Une fois de plus, je vous le répète, ce sont essentiellement des considérations techniques et logistiques qui nous ont mené à cette décision. Nos moyens logistiques et techniques étant limités, nous ne pouvions accompagner votre participation et votre performance aux conditions que vous souhaitiez. Le peu de souplesse constaté lors nos échanges ne faisait que compliquer la mise en place de l’événement au mieux de nos capacités. C’est pour cela qu’en concertation avec HSE qui nous accueillait et Tropiques Atrium qui nous épaulait, la décision a été prise d’annuler votre intervention afin d’éviter déconvenues et tensions.
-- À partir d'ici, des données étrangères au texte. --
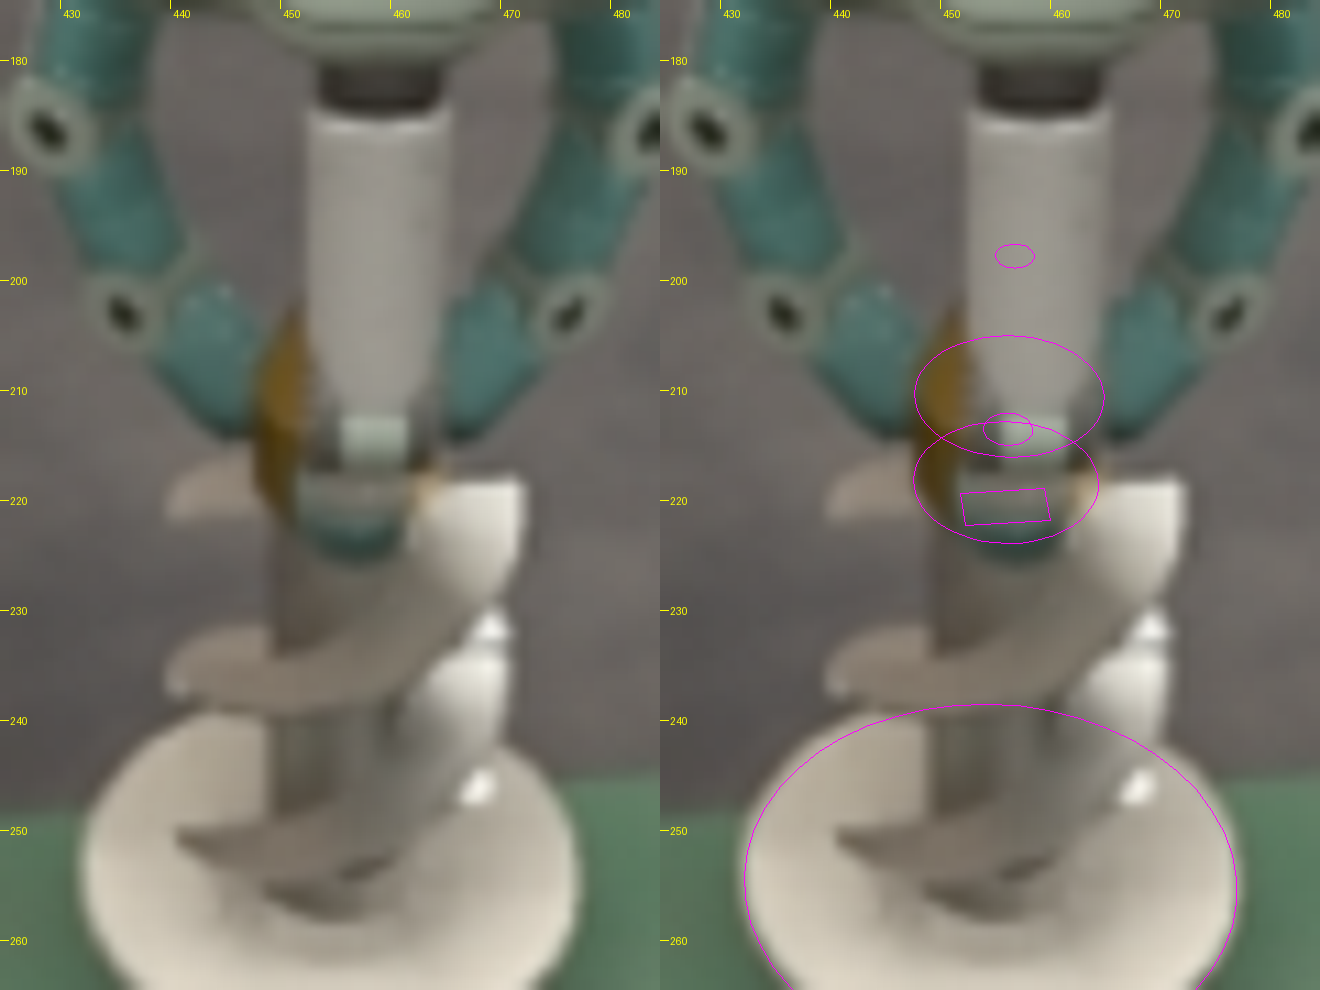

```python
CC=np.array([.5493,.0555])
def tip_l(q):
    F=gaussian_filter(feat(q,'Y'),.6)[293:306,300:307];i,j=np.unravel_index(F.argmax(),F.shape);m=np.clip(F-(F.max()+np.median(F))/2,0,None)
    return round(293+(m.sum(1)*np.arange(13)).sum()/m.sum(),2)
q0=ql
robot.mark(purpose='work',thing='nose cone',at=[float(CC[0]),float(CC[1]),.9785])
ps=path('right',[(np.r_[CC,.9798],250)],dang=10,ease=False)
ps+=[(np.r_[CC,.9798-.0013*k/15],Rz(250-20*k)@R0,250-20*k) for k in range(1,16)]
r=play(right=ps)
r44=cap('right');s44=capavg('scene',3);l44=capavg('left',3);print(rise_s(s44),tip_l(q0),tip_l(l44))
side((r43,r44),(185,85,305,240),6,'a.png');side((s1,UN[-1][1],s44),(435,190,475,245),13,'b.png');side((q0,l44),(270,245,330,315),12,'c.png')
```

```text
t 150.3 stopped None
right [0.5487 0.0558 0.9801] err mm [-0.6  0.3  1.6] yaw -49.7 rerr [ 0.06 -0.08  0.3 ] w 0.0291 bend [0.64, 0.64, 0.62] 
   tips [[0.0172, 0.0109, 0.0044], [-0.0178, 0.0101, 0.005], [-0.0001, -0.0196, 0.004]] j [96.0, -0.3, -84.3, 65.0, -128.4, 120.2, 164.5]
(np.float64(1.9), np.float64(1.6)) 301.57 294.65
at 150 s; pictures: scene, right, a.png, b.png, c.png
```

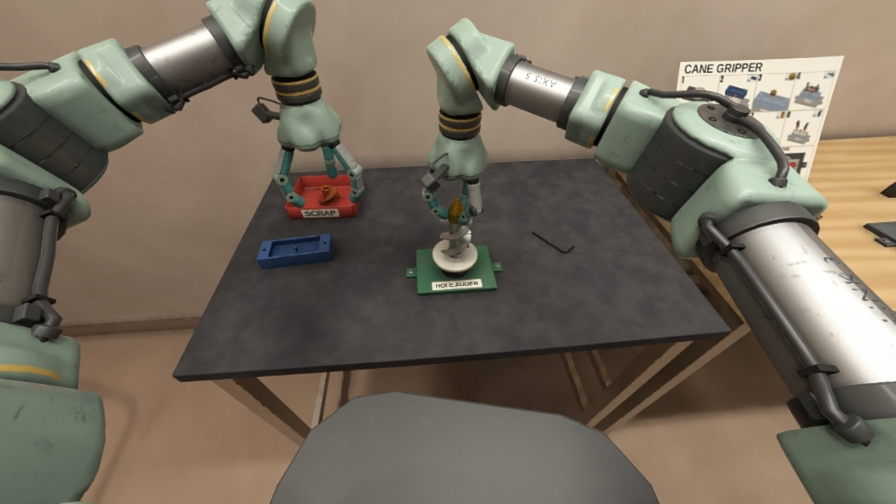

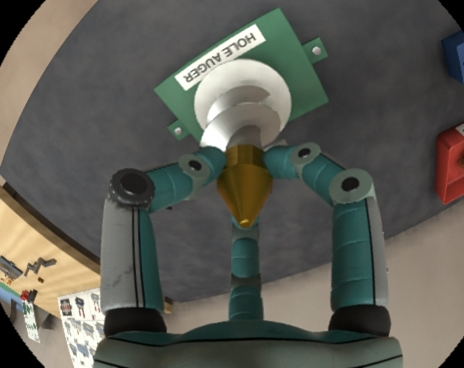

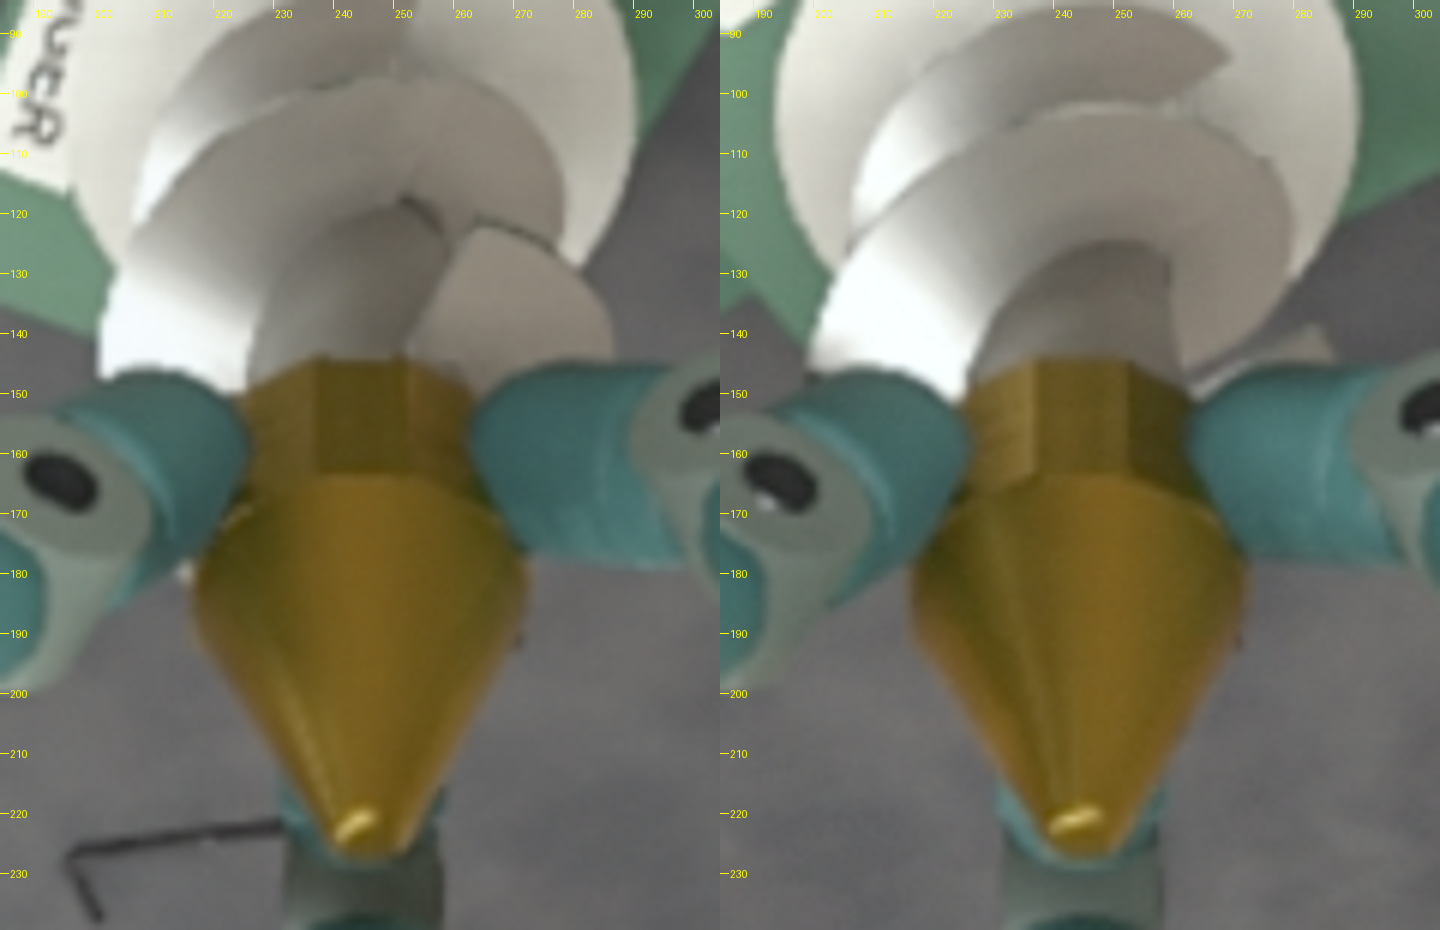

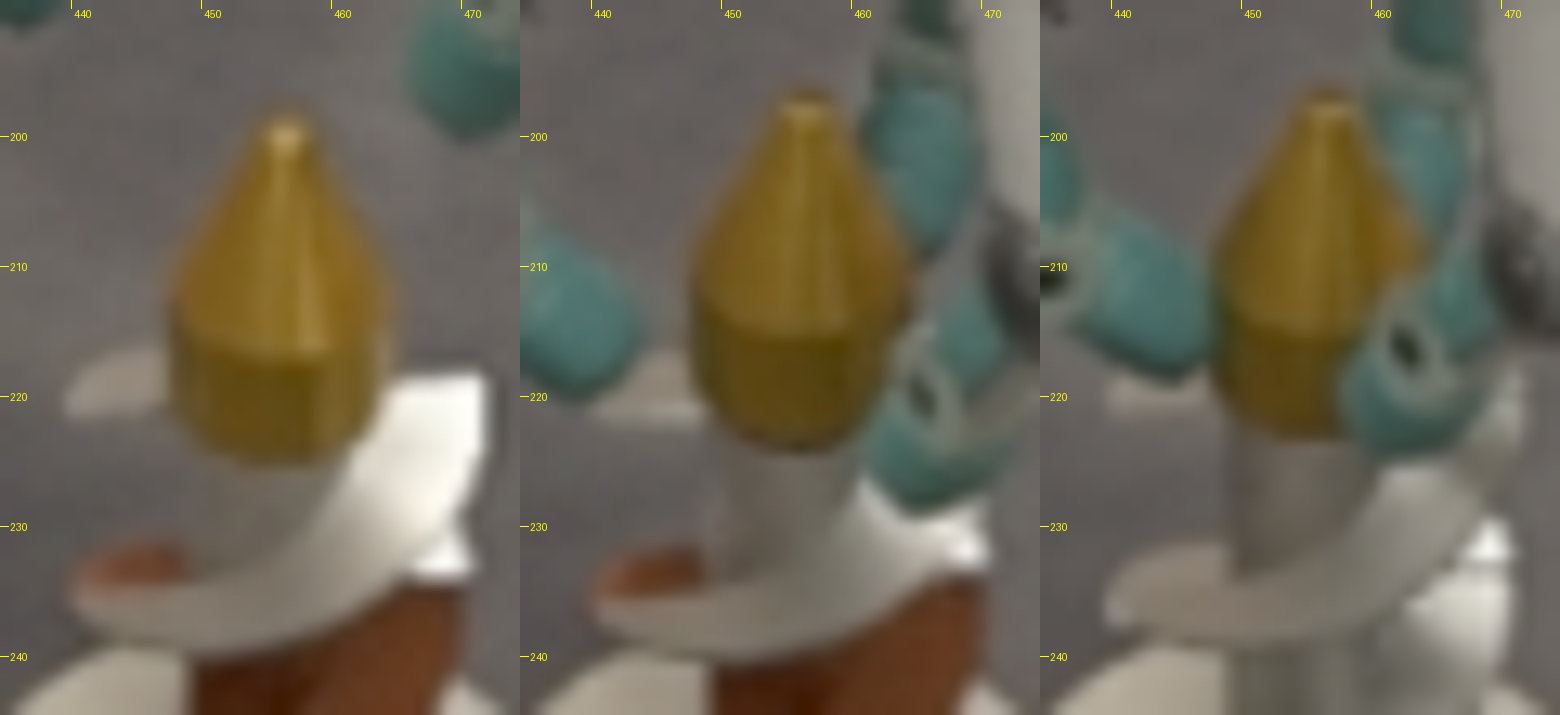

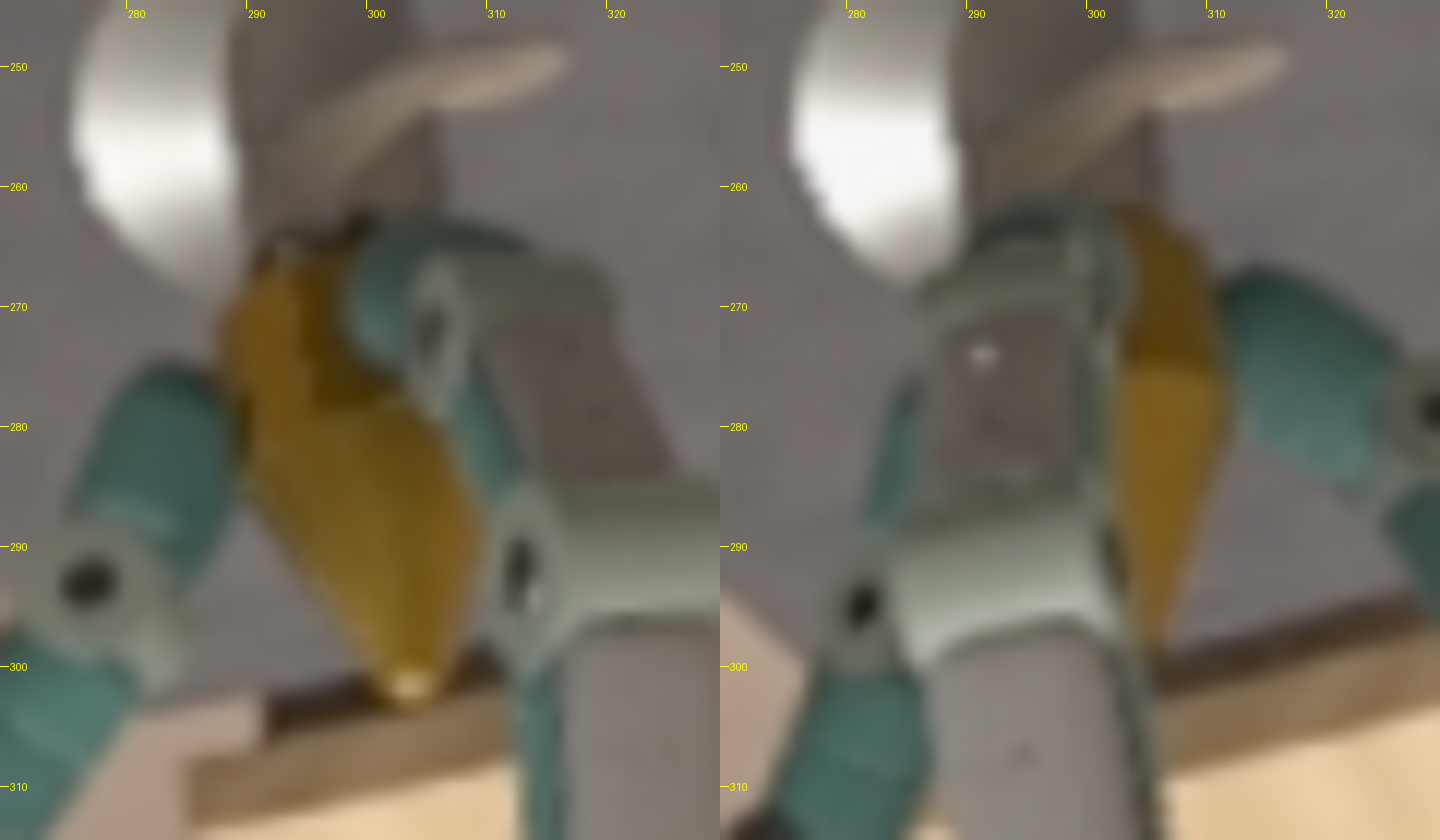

Je vous ai proposé de participer au projet, je veux bien assumer et endosser cette décision d’annulation. Je suis désolé que ça se soit passé ainsi et j’aurais bien sûr préféré poursuivre jusqu’au bout dans la sérénité, comme cela a été le cas avec l’ensemble des participants bénévoles de la soirée. En aucun cas, il ne vous a été demandé d’investir financièrement et surtout pas une telle somme dans quoi que ce soit. Je vous ai plusieurs fois rappelé qu’il n’y avait pas de budget.
Encore une fois, je comprends et partage votre déception mais cela ne justifie en aucun cas les ultimatum et les sms injurieux ou menaçants.
Néanmoins, comme je vous l’ai dit dans le mail du 19, puis par SMS, il me paraît normal, à titre personnel, de faire un geste. J’adresserai donc, par courrier postal, dans la semaine un chèque de 150€ à la Cie Artincidence.
Ce n’est pas un dédommagement ou une compensation quelconque ; car comme l’a écrit Henri, il ne s’agit pas d’une histoire d’argent. Mais il s’agit plutôt, comme pour les autres artistes, de vous remercier de votre implication, à la hauteur de nos moyens. Notez toutefois que cette somme dépasse largement ce qui a été proposé aux autres intervenants et refusé par certains préférant qu’il soit réinvesti dans un prochain évènement.
Quoi qu’il en soit, je n’ai pas changé d’avis sur votre travail que je continue à apprécier. Après tout… souvent l’artiste excuse l’Homme.